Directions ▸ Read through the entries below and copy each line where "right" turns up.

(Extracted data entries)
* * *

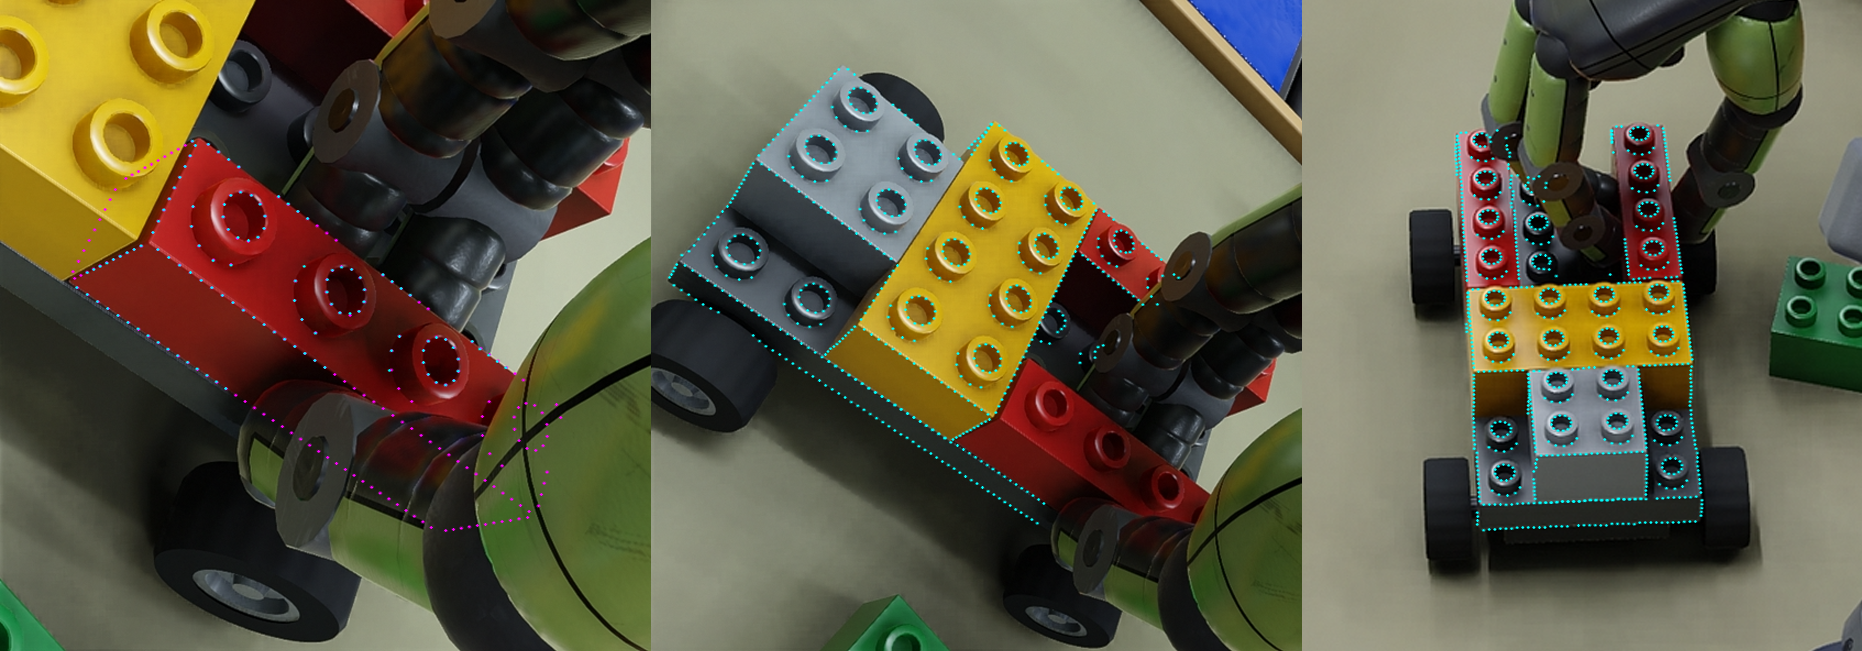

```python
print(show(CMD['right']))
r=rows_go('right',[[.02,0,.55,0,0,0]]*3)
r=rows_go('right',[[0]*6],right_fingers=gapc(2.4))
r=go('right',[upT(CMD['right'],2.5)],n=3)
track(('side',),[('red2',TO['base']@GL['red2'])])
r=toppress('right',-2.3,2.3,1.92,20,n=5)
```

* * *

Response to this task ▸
print(show(CMD['right']))
r=rows_go('right',[[.02,0,.55,0,0,0]]*3)
r=rows_go('right',[[0]*6],right_fingers=gapc(2.4))
r=go('right',[upT(CMD['right'],2.5)],n=3)
r=toppress('right',-2.3,2.3,1.92,20,n=5)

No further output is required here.